Por Diana Marcela Mendoza

Después de comerse la última cucharada de helado, Cecilia y André decidieron salir a caminar un rato. Alrededor de media hora más tarde, el cielo de verano comenzó a tornarse anaranjado. Las nubes se movían y formaban figuras inexplicables.

Cecilia dejó de caminar y André se detuvo a su lado sin preguntar por qué. Miraron por un rato al horizonte asombrados de cómo el viento hacía bailar a los árboles una danza vigorosa.

—¿Te habías dado cuenta de que las ramas de los árboles son como mini brazos agitando banderitas verdes?

Oui

Sin moverse del lugar, y luego de mirarse a los ojos, se rieron tan frenéticamente que sus estómagos comenzaron a doler.

Entre risas, siguieron caminando hacia el apartamento de André que estaba a pocos metros de distancia.

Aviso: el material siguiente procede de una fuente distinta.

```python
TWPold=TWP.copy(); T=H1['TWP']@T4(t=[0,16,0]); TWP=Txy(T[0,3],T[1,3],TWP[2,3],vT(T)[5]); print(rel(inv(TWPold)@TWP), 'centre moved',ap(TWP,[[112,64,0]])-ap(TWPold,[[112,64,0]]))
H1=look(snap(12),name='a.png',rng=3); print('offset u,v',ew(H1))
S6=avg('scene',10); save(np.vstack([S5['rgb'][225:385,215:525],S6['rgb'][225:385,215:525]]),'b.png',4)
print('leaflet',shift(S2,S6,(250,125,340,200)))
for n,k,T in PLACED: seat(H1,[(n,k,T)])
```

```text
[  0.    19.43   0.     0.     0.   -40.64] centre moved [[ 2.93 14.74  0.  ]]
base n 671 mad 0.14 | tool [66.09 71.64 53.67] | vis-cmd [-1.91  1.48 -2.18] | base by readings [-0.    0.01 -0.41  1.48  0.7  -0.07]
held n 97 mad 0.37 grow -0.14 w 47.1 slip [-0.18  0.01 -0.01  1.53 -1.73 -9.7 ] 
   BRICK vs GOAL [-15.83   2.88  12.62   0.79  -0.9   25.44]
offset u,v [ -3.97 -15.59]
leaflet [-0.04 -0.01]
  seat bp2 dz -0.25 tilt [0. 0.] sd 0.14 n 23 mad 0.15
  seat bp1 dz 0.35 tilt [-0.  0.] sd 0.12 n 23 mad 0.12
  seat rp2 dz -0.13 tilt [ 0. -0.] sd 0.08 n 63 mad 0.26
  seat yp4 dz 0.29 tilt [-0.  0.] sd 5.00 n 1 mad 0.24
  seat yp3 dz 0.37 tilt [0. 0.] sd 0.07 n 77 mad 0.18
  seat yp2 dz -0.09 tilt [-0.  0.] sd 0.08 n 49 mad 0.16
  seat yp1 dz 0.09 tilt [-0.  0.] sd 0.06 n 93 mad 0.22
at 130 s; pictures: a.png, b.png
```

Al entrar, Cecilia se desvistió y se fue caminando hacia el baño para tomar una ducha. Se miró en el espejo y recogió su pelo en una cola alta. Uno de sus rizos cayó sobre su cara y lo miró atentamente, como si fuera la primera vez que notaba la forma de su cabello.

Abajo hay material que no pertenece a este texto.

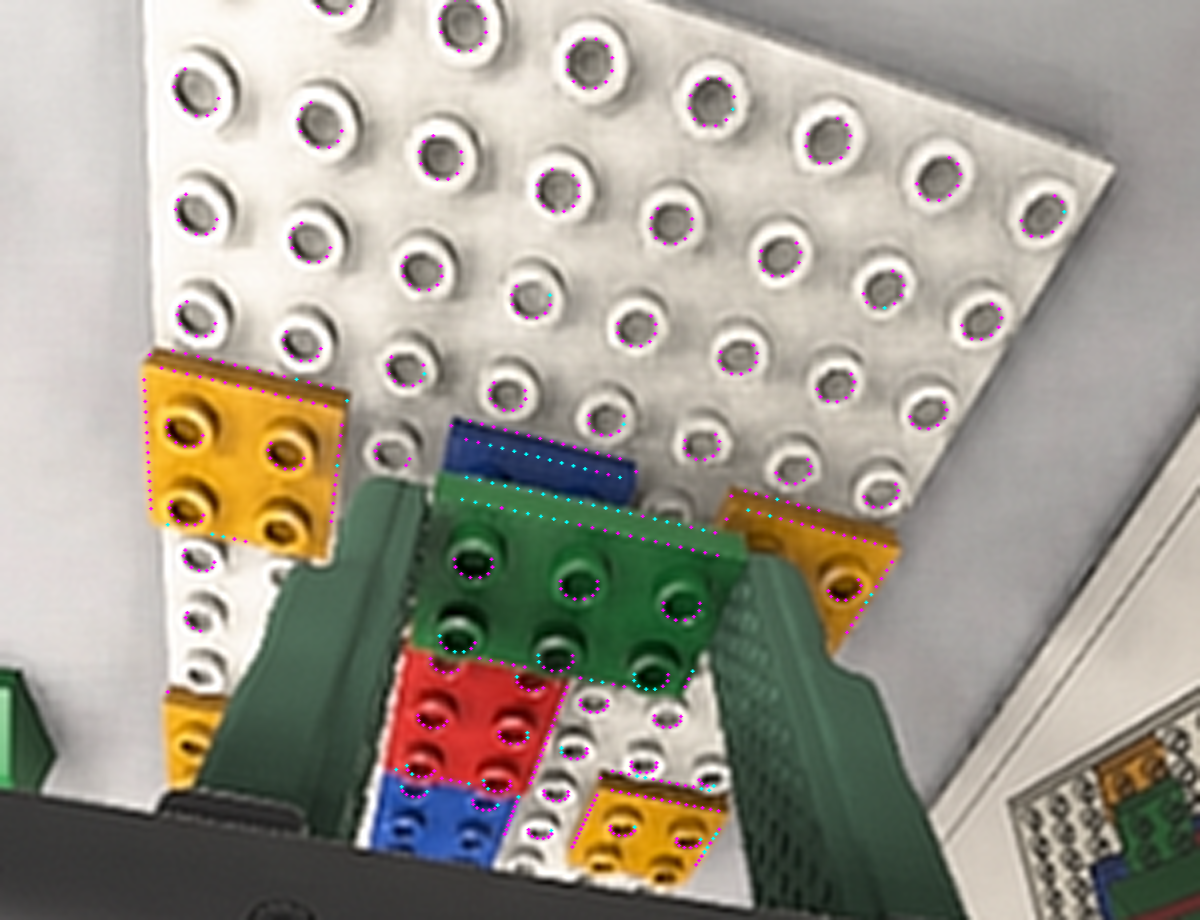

Lo agarró con una mano y pensó que era increíble que el pelo pudiera salir con formas. Lo miraba de arriba hacia abajo y tocaba con la punta de su índice el espiral que formaba el cabello que salía como por arte de magia de unos huecos diminutos en su cabeza.

“Increíble” se dijo en voz alta mientras metía el rizo rebelde en la parte de atrás de su oreja, para luego caminar hacia la ducha.

Una vez dentro, el agua tibia cayendo sobre su cuerpo se sentía como la gloria. Los chorros la recorrían y pensó que el tacto era impresionante. Sin importar donde cayera el agua, el cuerpo era capaz de sentirla en cada centímetro. Cecilia se miró la punta de los dedos de la mano y sonrió al notar que el dedo pulgar era capaz de acariciar cada uno de los otros dedos y que todos podían acariciarlo a él, pero que los otros cuatro dedos tenían dificultades para darse amor entre ellos si estaban en la misma mano.

—Amor, ¿te fumas un poquito? —le dijo André mirándola como desde otra dimensión parado en el marco de la puerta con un porro encendido en la mano. Cecilia estiró su cara hasta la mano de André, quien caminó hacia ella, y aspiró con ganas una bocanada.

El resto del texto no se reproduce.